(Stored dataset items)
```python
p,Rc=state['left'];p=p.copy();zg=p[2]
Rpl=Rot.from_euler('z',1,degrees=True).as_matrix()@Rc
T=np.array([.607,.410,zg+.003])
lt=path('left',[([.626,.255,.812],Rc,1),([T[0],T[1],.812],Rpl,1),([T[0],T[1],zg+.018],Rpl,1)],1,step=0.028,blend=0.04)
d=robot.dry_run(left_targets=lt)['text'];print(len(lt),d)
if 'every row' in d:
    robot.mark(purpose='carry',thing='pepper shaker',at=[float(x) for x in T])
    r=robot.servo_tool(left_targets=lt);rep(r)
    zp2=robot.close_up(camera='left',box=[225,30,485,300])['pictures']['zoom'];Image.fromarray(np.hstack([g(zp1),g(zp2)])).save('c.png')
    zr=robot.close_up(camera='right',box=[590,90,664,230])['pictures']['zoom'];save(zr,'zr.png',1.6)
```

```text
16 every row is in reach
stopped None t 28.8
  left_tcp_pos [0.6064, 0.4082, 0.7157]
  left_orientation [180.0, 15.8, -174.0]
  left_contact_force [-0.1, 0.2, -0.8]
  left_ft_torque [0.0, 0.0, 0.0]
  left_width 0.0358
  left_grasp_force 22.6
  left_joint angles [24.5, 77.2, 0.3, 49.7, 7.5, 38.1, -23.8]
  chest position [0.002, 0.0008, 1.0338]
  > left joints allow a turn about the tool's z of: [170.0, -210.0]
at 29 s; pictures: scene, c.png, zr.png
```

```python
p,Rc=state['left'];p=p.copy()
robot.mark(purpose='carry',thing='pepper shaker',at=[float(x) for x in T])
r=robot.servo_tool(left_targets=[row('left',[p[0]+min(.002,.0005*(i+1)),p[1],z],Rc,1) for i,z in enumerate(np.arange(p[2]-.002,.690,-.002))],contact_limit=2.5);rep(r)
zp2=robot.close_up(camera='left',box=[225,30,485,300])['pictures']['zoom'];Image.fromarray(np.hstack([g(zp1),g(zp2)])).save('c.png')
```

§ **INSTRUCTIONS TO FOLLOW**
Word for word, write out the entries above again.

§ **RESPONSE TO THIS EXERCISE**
```python
p,Rc=state['left'];p=p.copy();zg=p[2]
Rpl=Rot.from_euler('z',1,degrees=True).as_matrix()@Rc
T=np.array([.607,.410,zg+.003])
lt=path('left',[([.626,.255,.812],Rc,1),([T[0],T[1],.812],Rpl,1),([T[0],T[1],zg+.018],Rpl,1)],1,step=0.028,blend=0.04)
d=robot.dry_run(left_targets=lt)['text'];print(len(lt),d)
if 'every row' in d:
    robot.mark(purpose='carry',thing='pepper shaker',at=[float(x) for x in T])
    r=robot.servo_tool(left_targets=lt);rep(r)
    zp2=robot.close_up(camera='left',box=[225,30,485,300])['pictures']['zoom'];Image.fromarray(np.hstack([g(zp1),g(zp2)])).save('c.png')
    zr=robot.close_up(camera='right',box=[590,90,664,230])['pictures']['zoom'];save(zr,'zr.png',1.6)
```

```text
16 every row is in reach
stopped None t 28.8
  left_tcp_pos [0.6064, 0.4082, 0.7157]
  left_orientation [180.0, 15.8, -174.0]
  left_contact_force [-0.1, 0.2, -0.8]
  left_ft_torque [0.0, 0.0, 0.0]
  left_width 0.0358
  left_grasp_force 22.6
  left_joint angles [24.5, 77.2, 0.3, 49.7, 7.5, 38.1, -23.8]
  chest position [0.002, 0.0008, 1.0338]
  > left joints allow a turn about the tool's z of: [170.0, -210.0]
at 29 s; pictures: scene, c.png, zr.png
```

```python
p,Rc=state['left'];p=p.copy()
robot.mark(purpose='carry',thing='pepper shaker',at=[float(x) for x in T])
r=robot.servo_tool(left_targets=[row('left',[p[0]+min(.002,.0005*(i+1)),p[1],z],Rc,1) for i,z in enumerate(np.arange(p[2]-.002,.690,-.002))],contact_limit=2.5);rep(r)
zp2=robot.close_up(camera='left',box=[225,30,485,300])['pictures']['zoom'];Image.fromarray(np.hstack([g(zp1),g(zp2)])).save('c.png')
```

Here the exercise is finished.